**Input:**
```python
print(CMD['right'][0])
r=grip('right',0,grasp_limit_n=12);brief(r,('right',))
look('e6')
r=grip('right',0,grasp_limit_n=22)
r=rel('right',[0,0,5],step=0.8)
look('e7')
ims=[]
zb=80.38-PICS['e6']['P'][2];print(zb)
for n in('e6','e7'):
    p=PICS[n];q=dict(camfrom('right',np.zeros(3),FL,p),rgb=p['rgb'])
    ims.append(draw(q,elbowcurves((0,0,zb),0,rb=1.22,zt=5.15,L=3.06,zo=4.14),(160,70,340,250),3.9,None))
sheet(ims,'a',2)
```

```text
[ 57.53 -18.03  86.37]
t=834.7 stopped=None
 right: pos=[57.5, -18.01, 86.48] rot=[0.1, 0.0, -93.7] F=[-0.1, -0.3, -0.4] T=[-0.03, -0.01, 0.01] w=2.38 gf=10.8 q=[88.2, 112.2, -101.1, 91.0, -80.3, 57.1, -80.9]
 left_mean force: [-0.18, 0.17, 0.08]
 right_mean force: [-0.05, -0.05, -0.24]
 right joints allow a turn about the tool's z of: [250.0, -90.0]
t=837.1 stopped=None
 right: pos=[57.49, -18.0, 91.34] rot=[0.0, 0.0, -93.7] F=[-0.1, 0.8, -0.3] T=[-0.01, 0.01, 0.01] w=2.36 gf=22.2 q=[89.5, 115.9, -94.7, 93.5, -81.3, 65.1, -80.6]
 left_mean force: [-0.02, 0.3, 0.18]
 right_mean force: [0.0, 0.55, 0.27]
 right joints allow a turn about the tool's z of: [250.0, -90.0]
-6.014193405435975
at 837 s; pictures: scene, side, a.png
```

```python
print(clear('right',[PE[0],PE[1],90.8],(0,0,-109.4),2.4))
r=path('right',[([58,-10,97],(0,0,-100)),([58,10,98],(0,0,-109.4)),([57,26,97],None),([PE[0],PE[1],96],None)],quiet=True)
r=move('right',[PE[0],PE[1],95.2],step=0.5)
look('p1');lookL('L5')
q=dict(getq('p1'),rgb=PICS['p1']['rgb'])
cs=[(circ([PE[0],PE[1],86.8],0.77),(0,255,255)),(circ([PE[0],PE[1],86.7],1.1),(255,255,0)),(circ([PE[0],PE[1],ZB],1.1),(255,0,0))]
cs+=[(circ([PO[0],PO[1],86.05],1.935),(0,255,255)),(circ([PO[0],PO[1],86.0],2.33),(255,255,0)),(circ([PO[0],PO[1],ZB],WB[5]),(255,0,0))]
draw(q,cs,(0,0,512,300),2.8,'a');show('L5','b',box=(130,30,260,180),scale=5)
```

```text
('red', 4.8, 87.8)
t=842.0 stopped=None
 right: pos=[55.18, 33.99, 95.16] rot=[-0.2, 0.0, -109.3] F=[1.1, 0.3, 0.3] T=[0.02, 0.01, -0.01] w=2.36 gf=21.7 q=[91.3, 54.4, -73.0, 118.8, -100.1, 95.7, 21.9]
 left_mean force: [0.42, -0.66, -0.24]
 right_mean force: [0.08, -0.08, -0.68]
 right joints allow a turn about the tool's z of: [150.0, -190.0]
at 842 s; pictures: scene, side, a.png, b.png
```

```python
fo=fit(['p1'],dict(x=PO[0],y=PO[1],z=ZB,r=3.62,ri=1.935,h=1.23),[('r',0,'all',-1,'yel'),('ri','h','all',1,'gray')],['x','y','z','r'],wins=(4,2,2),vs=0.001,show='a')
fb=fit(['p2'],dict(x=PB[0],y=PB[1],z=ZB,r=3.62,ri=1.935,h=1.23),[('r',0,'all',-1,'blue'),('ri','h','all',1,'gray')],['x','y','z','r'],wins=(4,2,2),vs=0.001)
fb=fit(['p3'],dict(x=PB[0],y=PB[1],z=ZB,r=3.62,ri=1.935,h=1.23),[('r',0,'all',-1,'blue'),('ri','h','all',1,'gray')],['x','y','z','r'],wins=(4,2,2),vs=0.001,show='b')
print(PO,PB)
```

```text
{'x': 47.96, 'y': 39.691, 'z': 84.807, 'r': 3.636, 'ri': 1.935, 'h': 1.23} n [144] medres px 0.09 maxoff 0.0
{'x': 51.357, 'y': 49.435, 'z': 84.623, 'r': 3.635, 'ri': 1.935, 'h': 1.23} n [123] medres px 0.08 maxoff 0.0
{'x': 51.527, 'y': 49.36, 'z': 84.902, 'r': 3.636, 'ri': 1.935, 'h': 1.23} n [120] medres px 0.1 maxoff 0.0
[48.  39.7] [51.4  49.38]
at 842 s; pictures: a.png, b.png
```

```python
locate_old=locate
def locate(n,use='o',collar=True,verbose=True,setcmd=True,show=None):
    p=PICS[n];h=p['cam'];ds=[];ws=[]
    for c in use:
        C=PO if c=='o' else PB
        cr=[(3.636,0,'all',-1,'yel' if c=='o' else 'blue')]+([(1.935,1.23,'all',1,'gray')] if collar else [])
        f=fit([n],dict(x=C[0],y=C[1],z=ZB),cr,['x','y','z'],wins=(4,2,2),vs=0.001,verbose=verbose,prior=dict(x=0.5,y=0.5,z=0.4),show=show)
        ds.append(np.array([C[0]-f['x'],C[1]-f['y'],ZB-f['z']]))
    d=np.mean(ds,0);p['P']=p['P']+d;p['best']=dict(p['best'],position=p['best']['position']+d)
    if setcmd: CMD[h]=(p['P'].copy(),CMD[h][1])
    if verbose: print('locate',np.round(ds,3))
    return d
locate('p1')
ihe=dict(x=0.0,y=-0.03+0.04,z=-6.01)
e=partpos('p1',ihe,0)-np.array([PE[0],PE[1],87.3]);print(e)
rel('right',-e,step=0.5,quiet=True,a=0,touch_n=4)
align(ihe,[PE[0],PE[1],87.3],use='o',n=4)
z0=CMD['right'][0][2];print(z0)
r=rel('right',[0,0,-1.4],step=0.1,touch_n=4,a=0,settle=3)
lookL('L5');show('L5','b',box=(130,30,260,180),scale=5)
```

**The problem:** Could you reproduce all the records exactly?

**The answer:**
```python
print(CMD['right'][0])
r=grip('right',0,grasp_limit_n=12);brief(r,('right',))
look('e6')
r=grip('right',0,grasp_limit_n=22)
r=rel('right',[0,0,5],step=0.8)
look('e7')
ims=[]
zb=80.38-PICS['e6']['P'][2];print(zb)
for n in('e6','e7'):
    p=PICS[n];q=dict(camfrom('right',np.zeros(3),FL,p),rgb=p['rgb'])
    ims.append(draw(q,elbowcurves((0,0,zb),0,rb=1.22,zt=5.15,L=3.06,zo=4.14),(160,70,340,250),3.9,None))
sheet(ims,'a',2)
```

```text
[ 57.53 -18.03  86.37]
t=834.7 stopped=None
 right: pos=[57.5, -18.01, 86.48] rot=[0.1, 0.0, -93.7] F=[-0.1, -0.3, -0.4] T=[-0.03, -0.01, 0.01] w=2.38 gf=10.8 q=[88.2, 112.2, -101.1, 91.0, -80.3, 57.1, -80.9]
 left_mean force: [-0.18, 0.17, 0.08]
 right_mean force: [-0.05, -0.05, -0.24]
 right joints allow a turn about the tool's z of: [250.0, -90.0]
t=837.1 stopped=None
 right: pos=[57.49, -18.0, 91.34] rot=[0.0, 0.0, -93.7] F=[-0.1, 0.8, -0.3] T=[-0.01, 0.01, 0.01] w=2.36 gf=22.2 q=[89.5, 115.9, -94.7, 93.5, -81.3, 65.1, -80.6]
 left_mean force: [-0.02, 0.3, 0.18]
 right_mean force: [0.0, 0.55, 0.27]
 right joints allow a turn about the tool's z of: [250.0, -90.0]
-6.014193405435975
at 837 s; pictures: scene, side, a.png
```

```python
print(clear('right',[PE[0],PE[1],90.8],(0,0,-109.4),2.4))
r=path('right',[([58,-10,97],(0,0,-100)),([58,10,98],(0,0,-109.4)),([57,26,97],None),([PE[0],PE[1],96],None)],quiet=True)
r=move('right',[PE[0],PE[1],95.2],step=0.5)
look('p1');lookL('L5')
q=dict(getq('p1'),rgb=PICS['p1']['rgb'])
cs=[(circ([PE[0],PE[1],86.8],0.77),(0,255,255)),(circ([PE[0],PE[1],86.7],1.1),(255,255,0)),(circ([PE[0],PE[1],ZB],1.1),(255,0,0))]
cs+=[(circ([PO[0],PO[1],86.05],1.935),(0,255,255)),(circ([PO[0],PO[1],86.0],2.33),(255,255,0)),(circ([PO[0],PO[1],ZB],WB[5]),(255,0,0))]
draw(q,cs,(0,0,512,300),2.8,'a');show('L5','b',box=(130,30,260,180),scale=5)
```

```text
('red', 4.8, 87.8)
t=842.0 stopped=None
 right: pos=[55.18, 33.99, 95.16] rot=[-0.2, 0.0, -109.3] F=[1.1, 0.3, 0.3] T=[0.02, 0.01, -0.01] w=2.36 gf=21.7 q=[91.3, 54.4, -73.0, 118.8, -100.1, 95.7, 21.9]
 left_mean force: [0.42, -0.66, -0.24]
 right_mean force: [0.08, -0.08, -0.68]
 right joints allow a turn about the tool's z of: [150.0, -190.0]
at 842 s; pictures: scene, side, a.png, b.png
```

```python
fo=fit(['p1'],dict(x=PO[0],y=PO[1],z=ZB,r=3.62,ri=1.935,h=1.23),[('r',0,'all',-1,'yel'),('ri','h','all',1,'gray')],['x','y','z','r'],wins=(4,2,2),vs=0.001,show='a')
fb=fit(['p2'],dict(x=PB[0],y=PB[1],z=ZB,r=3.62,ri=1.935,h=1.23),[('r',0,'all',-1,'blue'),('ri','h','all',1,'gray')],['x','y','z','r'],wins=(4,2,2),vs=0.001)
fb=fit(['p3'],dict(x=PB[0],y=PB[1],z=ZB,r=3.62,ri=1.935,h=1.23),[('r',0,'all',-1,'blue'),('ri','h','all',1,'gray')],['x','y','z','r'],wins=(4,2,2),vs=0.001,show='b')
print(PO,PB)
```

```text
{'x': 47.96, 'y': 39.691, 'z': 84.807, 'r': 3.636, 'ri': 1.935, 'h': 1.23} n [144] medres px 0.09 maxoff 0.0
{'x': 51.357, 'y': 49.435, 'z': 84.623, 'r': 3.635, 'ri': 1.935, 'h': 1.23} n [123] medres px 0.08 maxoff 0.0
{'x': 51.527, 'y': 49.36, 'z': 84.902, 'r': 3.636, 'ri': 1.935, 'h': 1.23} n [120] medres px 0.1 maxoff 0.0
[48.  39.7] [51.4  49.38]
at 842 s; pictures: a.png, b.png
```

```python
locate_old=locate
def locate(n,use='o',collar=True,verbose=True,setcmd=True,show=None):
    p=PICS[n];h=p['cam'];ds=[];ws=[]
    for c in use:
        C=PO if c=='o' else PB
        cr=[(3.636,0,'all',-1,'yel' if c=='o' else 'blue')]+([(1.935,1.23,'all',1,'gray')] if collar else [])
        f=fit([n],dict(x=C[0],y=C[1],z=ZB),cr,['x','y','z'],wins=(4,2,2),vs=0.001,verbose=verbose,prior=dict(x=0.5,y=0.5,z=0.4),show=show)
        ds.append(np.array([C[0]-f['x'],C[1]-f['y'],ZB-f['z']]))
    d=np.mean(ds,0);p['P']=p['P']+d;p['best']=dict(p['best'],position=p['best']['position']+d)
    if setcmd: CMD[h]=(p['P'].copy(),CMD[h][1])
    if verbose: print('locate',np.round(ds,3))
    return d
locate('p1')
ihe=dict(x=0.0,y=-0.03+0.04,z=-6.01)
e=partpos('p1',ihe,0)-np.array([PE[0],PE[1],87.3]);print(e)
rel('right',-e,step=0.5,quiet=True,a=0,touch_n=4)
align(ihe,[PE[0],PE[1],87.3],use='o',n=4)
z0=CMD['right'][0][2];print(z0)
r=rel('right',[0,0,-1.4],step=0.1,touch_n=4,a=0,settle=3)
lookL('L5');show('L5','b',box=(130,30,260,180),scale=5)
```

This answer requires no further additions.